Pada akhirnya, quiet quitting menjadi cara untuk mengurangi stres kerja dan mencapai work life balance sekaligus membuat batasan yang sehat sebagai pekerja dan sebagai individu yang merdeka.
Sayangnya, quite quitting nggak bisa diterapkan di semua sektor pekerjaan. Hal ini karena quiet quitting nggak sesuai dengan budaya pekerjaan yang membutuhkan kehadiran pekerja di luar jam kerjanya. Misalnya saja pekerjaan yang menuntut pekerja untuk stand by on call di berbagai kondisi.
Bagaimana pun perusahaan sering kali membutuhkan loyalitas pekerja untuk bisa melaksanakan tugas di luar pekerjaannya. Apalagi New York Post juga mengungkap bahwa konsep quiet quitting dikenal juga lying flat atau tang ping yang merupakan fenomena pekerja muda yang memberontang terhadap konsep jam kerja yang panjang dan sulit di Cina.

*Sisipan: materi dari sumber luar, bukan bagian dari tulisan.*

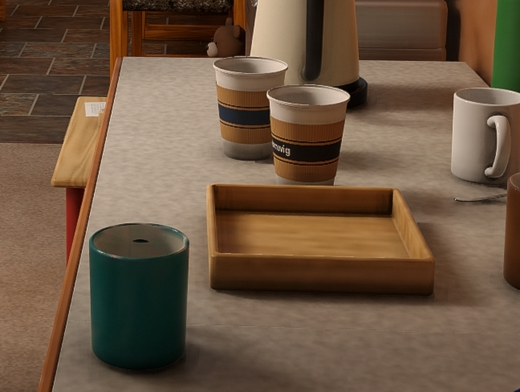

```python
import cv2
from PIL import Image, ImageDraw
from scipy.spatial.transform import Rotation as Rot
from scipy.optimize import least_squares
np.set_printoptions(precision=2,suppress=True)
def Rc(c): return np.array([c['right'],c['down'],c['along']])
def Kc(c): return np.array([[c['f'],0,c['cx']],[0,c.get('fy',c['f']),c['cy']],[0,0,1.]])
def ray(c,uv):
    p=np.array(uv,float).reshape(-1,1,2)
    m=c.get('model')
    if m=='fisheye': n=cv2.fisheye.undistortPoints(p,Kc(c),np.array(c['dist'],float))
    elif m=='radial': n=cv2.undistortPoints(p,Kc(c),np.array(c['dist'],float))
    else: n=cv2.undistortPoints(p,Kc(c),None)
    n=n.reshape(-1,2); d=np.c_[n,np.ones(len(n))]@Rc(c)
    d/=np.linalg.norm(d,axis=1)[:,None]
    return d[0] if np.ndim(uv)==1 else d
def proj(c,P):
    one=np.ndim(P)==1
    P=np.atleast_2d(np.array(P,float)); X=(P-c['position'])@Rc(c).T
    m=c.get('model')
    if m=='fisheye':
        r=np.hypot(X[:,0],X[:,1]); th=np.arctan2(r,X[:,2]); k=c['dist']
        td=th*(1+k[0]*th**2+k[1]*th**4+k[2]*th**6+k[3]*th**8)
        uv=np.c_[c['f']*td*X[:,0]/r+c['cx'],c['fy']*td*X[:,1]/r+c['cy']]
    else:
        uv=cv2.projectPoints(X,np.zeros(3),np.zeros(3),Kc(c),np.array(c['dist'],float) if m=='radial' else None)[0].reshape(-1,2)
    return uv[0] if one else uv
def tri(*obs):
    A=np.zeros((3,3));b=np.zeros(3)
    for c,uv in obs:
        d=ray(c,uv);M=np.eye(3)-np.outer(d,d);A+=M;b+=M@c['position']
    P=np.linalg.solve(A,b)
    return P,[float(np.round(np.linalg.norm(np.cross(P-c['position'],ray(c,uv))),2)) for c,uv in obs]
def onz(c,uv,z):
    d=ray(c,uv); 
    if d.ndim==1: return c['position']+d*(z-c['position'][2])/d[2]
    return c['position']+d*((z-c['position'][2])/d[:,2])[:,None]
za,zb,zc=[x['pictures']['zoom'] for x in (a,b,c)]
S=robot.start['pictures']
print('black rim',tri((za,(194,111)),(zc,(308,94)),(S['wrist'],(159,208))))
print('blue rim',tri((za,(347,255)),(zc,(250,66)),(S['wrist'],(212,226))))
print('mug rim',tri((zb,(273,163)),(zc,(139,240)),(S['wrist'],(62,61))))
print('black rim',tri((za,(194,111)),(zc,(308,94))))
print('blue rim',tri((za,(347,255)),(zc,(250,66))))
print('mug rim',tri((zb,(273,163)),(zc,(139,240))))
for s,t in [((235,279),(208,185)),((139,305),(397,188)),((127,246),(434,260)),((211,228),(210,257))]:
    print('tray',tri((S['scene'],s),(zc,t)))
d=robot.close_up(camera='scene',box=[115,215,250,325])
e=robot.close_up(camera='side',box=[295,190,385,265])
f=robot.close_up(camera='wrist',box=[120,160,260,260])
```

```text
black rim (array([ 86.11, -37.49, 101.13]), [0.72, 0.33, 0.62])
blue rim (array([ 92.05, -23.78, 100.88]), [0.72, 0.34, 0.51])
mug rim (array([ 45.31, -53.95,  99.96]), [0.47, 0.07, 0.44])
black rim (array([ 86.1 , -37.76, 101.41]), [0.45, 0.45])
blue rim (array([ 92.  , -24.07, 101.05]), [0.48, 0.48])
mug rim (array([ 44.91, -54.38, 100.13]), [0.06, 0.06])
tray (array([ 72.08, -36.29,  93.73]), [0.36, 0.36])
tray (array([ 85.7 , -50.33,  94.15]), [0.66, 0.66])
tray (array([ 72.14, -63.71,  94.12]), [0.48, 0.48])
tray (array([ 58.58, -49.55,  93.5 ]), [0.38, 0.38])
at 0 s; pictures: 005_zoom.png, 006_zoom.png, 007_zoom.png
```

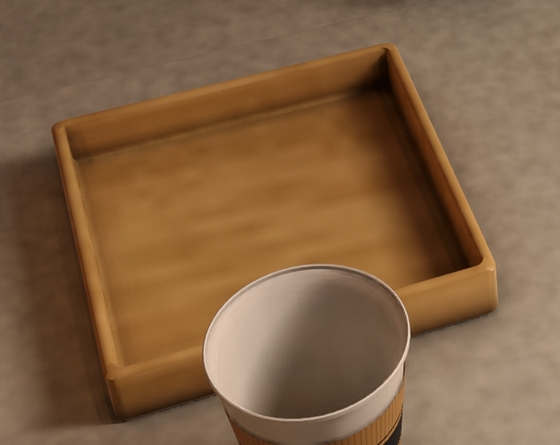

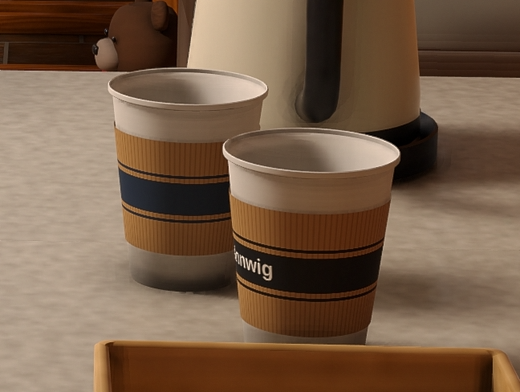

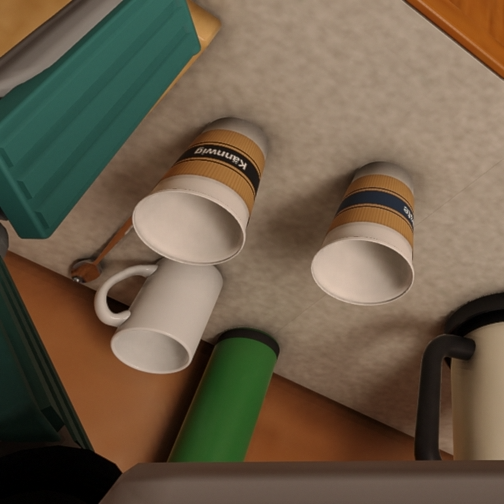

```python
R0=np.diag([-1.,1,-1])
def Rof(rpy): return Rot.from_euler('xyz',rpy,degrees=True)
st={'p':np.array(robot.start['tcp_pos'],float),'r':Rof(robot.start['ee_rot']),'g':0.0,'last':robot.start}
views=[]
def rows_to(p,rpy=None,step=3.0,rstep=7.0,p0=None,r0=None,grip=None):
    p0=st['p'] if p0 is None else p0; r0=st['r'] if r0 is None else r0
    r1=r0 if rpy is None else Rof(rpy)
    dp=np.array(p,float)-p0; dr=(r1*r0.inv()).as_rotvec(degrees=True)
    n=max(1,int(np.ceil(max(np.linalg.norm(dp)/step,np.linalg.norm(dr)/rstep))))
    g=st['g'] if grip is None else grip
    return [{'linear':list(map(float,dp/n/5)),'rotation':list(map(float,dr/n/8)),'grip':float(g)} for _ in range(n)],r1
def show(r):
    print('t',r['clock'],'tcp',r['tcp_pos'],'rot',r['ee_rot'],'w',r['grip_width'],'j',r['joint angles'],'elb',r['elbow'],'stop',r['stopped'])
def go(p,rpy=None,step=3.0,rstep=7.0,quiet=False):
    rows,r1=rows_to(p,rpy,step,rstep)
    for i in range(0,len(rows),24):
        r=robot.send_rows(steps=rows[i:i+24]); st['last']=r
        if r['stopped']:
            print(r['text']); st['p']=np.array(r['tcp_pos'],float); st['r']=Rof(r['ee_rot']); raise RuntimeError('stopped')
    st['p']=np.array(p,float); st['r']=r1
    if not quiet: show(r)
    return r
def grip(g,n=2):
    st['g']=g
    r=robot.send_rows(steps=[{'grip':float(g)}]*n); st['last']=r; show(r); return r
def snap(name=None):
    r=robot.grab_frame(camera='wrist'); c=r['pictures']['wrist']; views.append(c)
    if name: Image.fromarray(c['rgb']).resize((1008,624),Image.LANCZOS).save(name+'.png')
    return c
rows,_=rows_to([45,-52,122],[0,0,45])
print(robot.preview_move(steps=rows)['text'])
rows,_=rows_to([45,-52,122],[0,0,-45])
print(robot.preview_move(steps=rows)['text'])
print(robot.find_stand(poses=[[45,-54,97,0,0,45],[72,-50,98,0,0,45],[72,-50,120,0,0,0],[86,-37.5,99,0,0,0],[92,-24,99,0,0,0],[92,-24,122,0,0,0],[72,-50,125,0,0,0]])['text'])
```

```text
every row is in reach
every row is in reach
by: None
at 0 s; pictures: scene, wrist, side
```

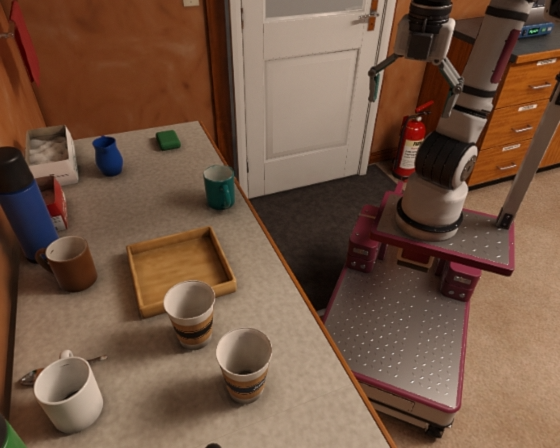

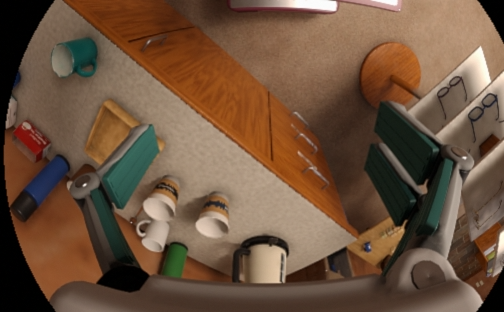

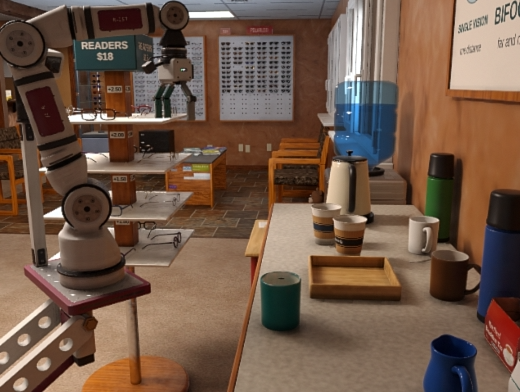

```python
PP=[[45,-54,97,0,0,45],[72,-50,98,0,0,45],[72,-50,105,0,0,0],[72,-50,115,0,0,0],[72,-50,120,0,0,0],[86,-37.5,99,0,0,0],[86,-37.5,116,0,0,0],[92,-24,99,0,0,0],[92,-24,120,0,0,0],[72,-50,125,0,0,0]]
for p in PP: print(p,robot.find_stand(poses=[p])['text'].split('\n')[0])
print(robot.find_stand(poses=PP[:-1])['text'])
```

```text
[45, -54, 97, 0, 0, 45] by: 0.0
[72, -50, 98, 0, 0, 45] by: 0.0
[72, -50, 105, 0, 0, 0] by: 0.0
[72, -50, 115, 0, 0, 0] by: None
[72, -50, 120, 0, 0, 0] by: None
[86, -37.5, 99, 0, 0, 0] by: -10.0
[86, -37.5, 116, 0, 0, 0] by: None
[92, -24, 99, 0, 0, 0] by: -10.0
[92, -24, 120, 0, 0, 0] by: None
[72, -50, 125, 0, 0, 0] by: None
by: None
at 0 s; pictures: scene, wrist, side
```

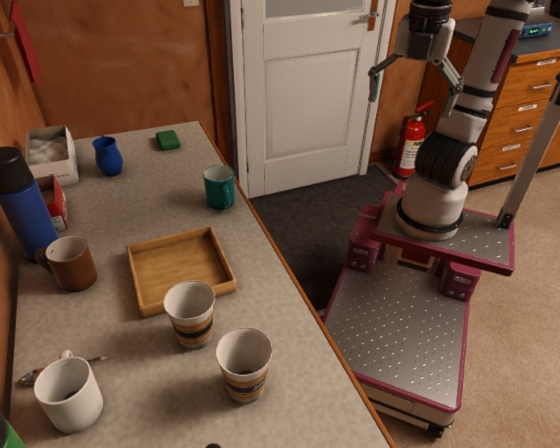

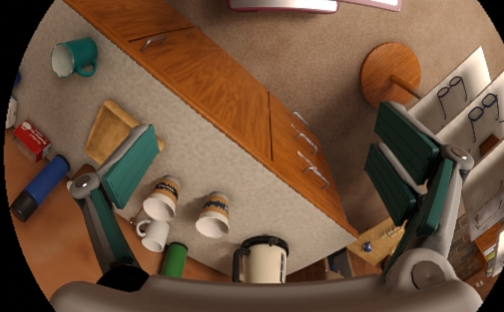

Sehingga banyak perusahaan yang menganggap quite quitting sebagai bentuk pemberontakan pekerja pada perusahaan. Namun, nggk bisa dimungkiri jika perusahaan menuntut pekerja untuk melakukan pekerjaan yang lebih tapi nggak memberikan upah yang sebanding dan minim apresiasi, tentu nggak menutup kemungkinan bila quiet quitting menjadi cara pekerja untuk melakukan pemberontakan.